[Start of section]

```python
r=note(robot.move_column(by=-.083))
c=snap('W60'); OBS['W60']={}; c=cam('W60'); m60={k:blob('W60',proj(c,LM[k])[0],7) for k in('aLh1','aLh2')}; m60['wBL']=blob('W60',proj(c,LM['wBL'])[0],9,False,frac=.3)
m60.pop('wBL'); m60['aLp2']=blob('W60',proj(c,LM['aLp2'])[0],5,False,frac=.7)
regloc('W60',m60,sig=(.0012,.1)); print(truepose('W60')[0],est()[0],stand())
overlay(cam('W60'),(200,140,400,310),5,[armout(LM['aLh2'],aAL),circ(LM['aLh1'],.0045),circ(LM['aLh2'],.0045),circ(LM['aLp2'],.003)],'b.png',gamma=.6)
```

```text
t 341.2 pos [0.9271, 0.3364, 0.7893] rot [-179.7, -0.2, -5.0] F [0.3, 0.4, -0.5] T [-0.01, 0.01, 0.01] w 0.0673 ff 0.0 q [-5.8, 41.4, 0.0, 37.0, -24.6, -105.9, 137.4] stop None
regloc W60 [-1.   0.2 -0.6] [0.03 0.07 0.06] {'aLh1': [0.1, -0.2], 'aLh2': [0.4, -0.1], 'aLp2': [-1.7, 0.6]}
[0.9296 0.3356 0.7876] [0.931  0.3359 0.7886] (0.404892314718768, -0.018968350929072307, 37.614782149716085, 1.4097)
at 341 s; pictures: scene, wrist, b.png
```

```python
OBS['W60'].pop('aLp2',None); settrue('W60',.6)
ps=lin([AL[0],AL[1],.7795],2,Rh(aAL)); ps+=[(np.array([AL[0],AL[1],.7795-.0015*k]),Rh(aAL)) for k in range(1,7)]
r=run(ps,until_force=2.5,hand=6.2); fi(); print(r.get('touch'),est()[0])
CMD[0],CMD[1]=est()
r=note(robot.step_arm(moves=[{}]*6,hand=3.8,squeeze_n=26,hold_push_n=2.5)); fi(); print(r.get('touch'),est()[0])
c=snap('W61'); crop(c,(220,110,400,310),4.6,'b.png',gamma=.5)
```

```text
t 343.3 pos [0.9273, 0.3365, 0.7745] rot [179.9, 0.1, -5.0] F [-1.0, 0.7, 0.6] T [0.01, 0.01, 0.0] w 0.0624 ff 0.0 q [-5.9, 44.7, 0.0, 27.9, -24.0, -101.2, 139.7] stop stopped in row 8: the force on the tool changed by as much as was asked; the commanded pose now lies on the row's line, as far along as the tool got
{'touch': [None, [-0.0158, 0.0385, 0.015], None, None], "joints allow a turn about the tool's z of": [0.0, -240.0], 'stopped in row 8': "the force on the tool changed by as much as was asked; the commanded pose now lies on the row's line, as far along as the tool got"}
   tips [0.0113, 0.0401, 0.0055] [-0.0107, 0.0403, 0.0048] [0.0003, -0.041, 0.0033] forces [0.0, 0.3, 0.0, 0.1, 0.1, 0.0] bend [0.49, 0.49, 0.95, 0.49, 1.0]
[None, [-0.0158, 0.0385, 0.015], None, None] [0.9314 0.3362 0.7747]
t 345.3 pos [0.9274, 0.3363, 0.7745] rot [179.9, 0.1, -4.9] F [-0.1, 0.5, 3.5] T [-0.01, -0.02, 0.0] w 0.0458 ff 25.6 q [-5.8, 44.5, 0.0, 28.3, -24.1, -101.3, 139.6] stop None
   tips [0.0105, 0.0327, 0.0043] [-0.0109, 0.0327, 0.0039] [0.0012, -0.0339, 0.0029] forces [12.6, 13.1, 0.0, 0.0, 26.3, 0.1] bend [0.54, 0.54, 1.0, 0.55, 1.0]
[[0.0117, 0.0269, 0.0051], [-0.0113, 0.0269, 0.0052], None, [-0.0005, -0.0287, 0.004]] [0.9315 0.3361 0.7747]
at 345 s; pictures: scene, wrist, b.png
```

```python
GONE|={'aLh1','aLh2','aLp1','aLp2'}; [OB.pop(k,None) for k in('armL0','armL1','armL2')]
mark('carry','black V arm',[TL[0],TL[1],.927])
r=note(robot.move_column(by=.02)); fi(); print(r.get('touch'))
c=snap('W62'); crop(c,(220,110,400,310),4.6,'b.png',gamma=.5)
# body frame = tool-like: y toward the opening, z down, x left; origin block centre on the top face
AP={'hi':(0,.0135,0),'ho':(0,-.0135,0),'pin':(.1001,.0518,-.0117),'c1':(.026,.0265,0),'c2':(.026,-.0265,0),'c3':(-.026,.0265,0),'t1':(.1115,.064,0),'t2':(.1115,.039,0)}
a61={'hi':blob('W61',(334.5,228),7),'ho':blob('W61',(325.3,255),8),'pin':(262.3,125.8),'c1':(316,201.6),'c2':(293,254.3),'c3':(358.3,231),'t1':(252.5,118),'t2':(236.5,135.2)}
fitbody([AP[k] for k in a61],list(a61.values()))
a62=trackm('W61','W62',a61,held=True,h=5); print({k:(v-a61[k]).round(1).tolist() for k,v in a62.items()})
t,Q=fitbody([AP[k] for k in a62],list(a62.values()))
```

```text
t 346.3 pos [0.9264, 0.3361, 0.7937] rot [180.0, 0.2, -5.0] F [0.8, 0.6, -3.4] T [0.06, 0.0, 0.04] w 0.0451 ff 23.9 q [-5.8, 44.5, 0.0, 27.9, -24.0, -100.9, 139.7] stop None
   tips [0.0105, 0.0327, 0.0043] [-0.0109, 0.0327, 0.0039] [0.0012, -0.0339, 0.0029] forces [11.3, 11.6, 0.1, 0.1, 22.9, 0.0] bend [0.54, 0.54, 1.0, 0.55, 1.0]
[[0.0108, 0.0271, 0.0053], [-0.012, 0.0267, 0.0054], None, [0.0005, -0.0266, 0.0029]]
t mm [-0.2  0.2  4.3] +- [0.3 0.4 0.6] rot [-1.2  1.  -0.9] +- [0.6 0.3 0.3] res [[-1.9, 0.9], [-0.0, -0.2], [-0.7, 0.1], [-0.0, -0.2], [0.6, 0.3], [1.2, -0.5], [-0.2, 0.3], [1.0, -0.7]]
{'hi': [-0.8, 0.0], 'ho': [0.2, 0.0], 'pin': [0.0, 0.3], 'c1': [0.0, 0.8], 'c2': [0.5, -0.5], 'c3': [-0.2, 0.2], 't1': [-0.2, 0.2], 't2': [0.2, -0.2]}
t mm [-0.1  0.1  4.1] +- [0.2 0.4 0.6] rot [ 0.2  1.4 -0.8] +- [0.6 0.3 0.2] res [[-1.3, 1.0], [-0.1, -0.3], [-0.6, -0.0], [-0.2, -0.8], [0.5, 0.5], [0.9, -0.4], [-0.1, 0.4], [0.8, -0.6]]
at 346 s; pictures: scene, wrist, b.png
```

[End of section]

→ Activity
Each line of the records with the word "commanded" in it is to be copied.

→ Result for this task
t 343.3 pos [0.9273, 0.3365, 0.7745] rot [179.9, 0.1, -5.0] F [-1.0, 0.7, 0.6] T [0.01, 0.01, 0.0] w 0.0624 ff 0.0 q [-5.9, 44.7, 0.0, 27.9, -24.0, -101.2, 139.7] stop stopped in row 8: the force on the tool changed by as much as was asked; the commanded pose now lies on the row's line, as far along as the tool got
{'touch': [None, [-0.0158, 0.0385, 0.015], None, None], "joints allow a turn about the tool's z of": [0.0, -240.0], 'stopped in row 8': "the force on the tool changed by as much as was asked; the commanded pose now lies on the row's line, as far along as the tool got"}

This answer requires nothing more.